Путь оставался длинною в один рассказ про то, как бабка Анариетты Каролина Роберта лет сорок назад приказала высадить в садах персики, выписанные с юга. Подводы со взрослыми деревьями пришлось везти через весь Боклер, от порта до дворца, из-за чего потом особо впечатленные горожане сочинили байку о мимикрировавших под растения эльфах, которые гуляли под окнами в столице Туссента. Спустя время надушенный-напудренный нильфгаардский посол всерьез спросил Каролину Роберту, как ее гвардия решает проблему эльфских партизан, — но уже эту присказку Анариетта оставила неозвученной.
Вивьен посмеивалась и жмурилась, как будто от солнца. Или как будто щекотала несчастная прядка, опускающаяся до худой щеки. Между тем сады остались позади, и теперь предстояло подняться по некрутой лестнице во внутренний двор. Ни настороженной свиты, ни Раймунда с его жгучим взглядом между лопаток рядом не оказалось, поэтому по древнейшему закону мира на очередной ступеньке Анариетта поскользнулась и чуть не улетела вперед короной в диагональном направлении.
Но Анариетту удержали. Она зашипела от резкой боли у запястья; Вивьен отдернула было руки, но Анариетта остановила ее и приняла ясное выражение лица (совсем не испорченное ударившими в уголки глаз слезами).
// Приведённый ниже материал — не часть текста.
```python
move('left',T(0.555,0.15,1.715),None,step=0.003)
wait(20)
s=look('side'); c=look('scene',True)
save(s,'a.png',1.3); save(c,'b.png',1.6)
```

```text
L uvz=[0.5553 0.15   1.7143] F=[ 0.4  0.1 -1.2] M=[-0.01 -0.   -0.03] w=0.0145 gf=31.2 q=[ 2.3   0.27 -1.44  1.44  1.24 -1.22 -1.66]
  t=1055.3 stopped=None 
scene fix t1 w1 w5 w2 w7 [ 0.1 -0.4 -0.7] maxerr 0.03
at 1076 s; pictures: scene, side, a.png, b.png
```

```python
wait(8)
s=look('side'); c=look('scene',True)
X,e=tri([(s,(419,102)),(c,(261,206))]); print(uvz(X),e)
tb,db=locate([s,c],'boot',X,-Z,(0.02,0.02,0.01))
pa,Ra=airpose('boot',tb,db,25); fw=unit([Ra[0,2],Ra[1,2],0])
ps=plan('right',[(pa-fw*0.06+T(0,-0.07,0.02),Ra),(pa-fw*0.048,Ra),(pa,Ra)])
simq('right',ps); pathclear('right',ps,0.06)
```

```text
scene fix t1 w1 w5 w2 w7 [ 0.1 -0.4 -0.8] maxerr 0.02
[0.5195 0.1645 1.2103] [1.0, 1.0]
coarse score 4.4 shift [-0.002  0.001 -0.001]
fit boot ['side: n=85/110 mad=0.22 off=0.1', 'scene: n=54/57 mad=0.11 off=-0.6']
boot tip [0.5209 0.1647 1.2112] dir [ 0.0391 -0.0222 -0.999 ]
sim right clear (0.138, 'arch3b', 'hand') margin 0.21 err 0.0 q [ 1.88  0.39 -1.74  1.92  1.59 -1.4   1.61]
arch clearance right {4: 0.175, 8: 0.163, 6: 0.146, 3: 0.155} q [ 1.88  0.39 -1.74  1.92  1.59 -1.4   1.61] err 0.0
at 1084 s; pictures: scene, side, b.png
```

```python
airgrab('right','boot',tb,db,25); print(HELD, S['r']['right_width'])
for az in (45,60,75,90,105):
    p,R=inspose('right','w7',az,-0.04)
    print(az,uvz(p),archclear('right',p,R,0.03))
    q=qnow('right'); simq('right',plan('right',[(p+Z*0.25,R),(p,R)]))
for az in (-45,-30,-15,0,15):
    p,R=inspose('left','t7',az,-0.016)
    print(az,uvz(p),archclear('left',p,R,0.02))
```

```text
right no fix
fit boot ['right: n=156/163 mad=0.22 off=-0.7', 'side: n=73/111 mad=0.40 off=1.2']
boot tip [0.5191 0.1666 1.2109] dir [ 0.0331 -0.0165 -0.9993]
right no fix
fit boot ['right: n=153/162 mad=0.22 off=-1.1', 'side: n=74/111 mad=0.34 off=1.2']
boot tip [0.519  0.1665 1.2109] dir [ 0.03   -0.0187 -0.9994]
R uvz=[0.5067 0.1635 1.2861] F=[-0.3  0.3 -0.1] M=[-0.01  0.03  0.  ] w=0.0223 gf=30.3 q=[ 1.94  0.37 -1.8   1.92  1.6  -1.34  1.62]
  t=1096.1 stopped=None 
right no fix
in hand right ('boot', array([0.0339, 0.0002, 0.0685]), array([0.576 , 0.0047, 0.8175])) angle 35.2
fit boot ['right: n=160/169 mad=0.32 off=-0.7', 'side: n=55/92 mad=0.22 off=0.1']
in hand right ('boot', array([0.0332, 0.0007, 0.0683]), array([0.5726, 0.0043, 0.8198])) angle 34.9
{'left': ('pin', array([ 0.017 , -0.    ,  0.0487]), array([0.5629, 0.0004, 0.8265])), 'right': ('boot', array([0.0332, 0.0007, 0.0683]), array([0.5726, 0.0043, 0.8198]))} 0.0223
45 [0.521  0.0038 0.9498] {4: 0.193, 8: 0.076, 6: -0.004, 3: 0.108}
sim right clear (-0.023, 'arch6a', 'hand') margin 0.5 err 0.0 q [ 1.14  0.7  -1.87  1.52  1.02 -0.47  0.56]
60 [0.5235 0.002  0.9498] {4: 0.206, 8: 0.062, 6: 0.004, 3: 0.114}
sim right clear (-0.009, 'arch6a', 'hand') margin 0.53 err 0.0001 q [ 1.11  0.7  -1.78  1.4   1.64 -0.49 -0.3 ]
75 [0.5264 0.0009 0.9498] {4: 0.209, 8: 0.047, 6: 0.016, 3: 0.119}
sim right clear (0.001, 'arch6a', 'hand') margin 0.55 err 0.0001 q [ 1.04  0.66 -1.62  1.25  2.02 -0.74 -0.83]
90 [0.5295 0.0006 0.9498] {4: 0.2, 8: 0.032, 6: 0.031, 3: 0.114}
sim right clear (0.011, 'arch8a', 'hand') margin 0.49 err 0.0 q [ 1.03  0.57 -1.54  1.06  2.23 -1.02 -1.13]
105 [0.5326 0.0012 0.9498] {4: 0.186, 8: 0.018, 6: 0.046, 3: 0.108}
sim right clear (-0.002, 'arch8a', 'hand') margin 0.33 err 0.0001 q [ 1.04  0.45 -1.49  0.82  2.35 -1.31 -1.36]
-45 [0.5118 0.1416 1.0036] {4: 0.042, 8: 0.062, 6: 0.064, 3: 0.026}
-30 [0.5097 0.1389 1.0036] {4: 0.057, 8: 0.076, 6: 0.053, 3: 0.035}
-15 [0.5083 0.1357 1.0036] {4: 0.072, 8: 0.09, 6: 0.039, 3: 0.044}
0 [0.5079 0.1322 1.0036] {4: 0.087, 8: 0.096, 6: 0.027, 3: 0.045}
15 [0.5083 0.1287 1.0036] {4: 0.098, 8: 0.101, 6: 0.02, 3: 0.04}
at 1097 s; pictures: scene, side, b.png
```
По быстрым расчетам, вдруг образовавшаяся публика могла заметить только, как Вивьен помогла княгине не упасть — та теперь благодарно улыбалась, накрыв ее прохладные пальцы рукой. Во-первых, баронова дочь все-таки мерзла. Во-вторых, она отреагировала так быстро, будто попыталась поймать Анариетту еще до того, как та поскользнулась. Ну а в-третьих, затворничество все-таки дало о себе знать, потому что Вивьен побледнела и так и не смогла принять непринужденный вид.
Но это все не имело значения в сравнении с тем, что Анариетте пришлось осознать, когда приятные наблюдения закончились. Где-то под рукавом образовывался синяк от того, как Сердце Туссента впечаталось в руку. Анариетта забыла его вернуть.